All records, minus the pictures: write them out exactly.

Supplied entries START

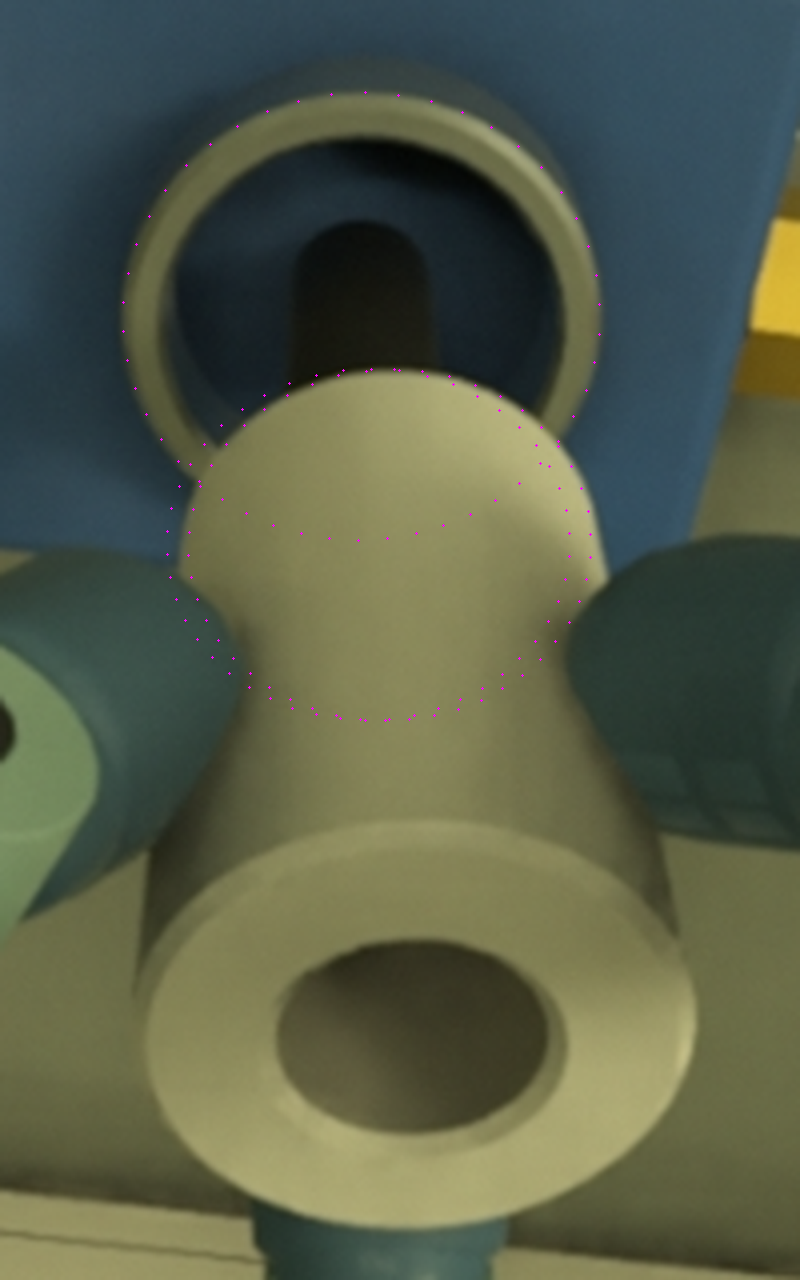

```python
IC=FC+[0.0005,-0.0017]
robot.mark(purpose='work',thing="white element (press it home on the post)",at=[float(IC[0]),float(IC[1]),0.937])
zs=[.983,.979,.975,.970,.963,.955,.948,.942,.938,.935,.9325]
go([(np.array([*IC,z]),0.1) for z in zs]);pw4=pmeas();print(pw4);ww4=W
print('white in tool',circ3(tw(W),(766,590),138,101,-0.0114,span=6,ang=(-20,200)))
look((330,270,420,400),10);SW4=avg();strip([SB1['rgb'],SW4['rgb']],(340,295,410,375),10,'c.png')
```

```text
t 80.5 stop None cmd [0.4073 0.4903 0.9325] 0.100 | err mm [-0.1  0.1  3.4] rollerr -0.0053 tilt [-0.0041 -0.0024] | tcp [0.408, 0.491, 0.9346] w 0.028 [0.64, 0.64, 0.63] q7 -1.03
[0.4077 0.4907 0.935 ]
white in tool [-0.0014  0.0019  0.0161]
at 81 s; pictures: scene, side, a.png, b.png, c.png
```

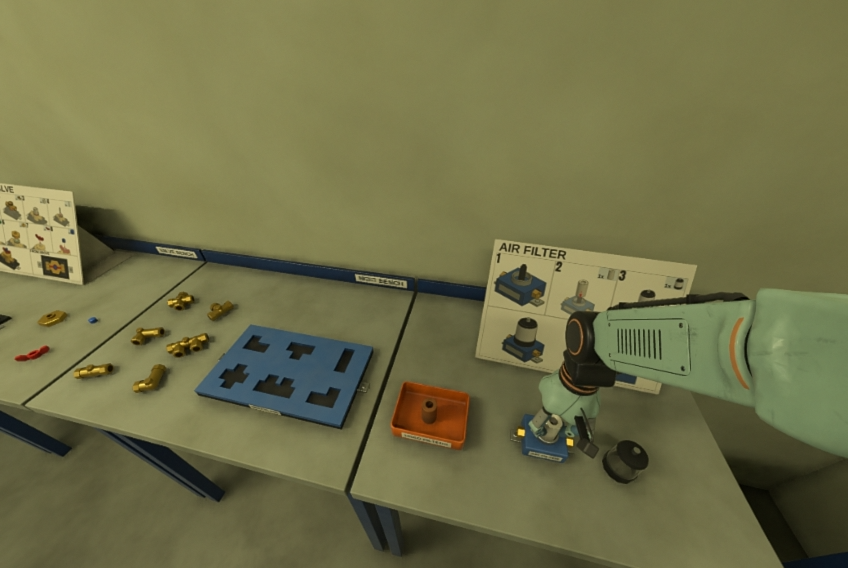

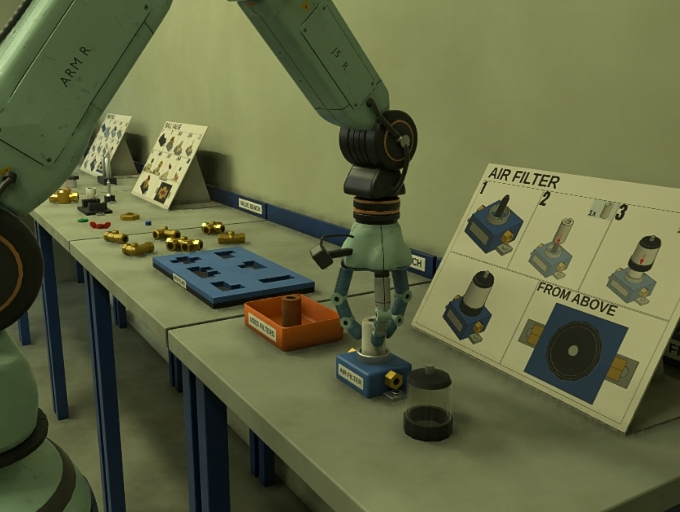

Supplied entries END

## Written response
```python
IC=FC+[0.0005,-0.0017]
robot.mark(purpose='work',thing="white element (press it home on the post)",at=[float(IC[0]),float(IC[1]),0.937])
zs=[.983,.979,.975,.970,.963,.955,.948,.942,.938,.935,.9325]
go([(np.array([*IC,z]),0.1) for z in zs]);pw4=pmeas();print(pw4);ww4=W
print('white in tool',circ3(tw(W),(766,590),138,101,-0.0114,span=6,ang=(-20,200)))
look((330,270,420,400),10);SW4=avg();strip([SB1['rgb'],SW4['rgb']],(340,295,410,375),10,'c.png')
```

```text
t 80.5 stop None cmd [0.4073 0.4903 0.9325] 0.100 | err mm [-0.1  0.1  3.4] rollerr -0.0053 tilt [-0.0041 -0.0024] | tcp [0.408, 0.491, 0.9346] w 0.028 [0.64, 0.64, 0.63] q7 -1.03
[0.4077 0.4907 0.935 ]
white in tool [-0.0014  0.0019  0.0161]
at 81 s; pictures: scene, side, a.png, b.png, c.png
```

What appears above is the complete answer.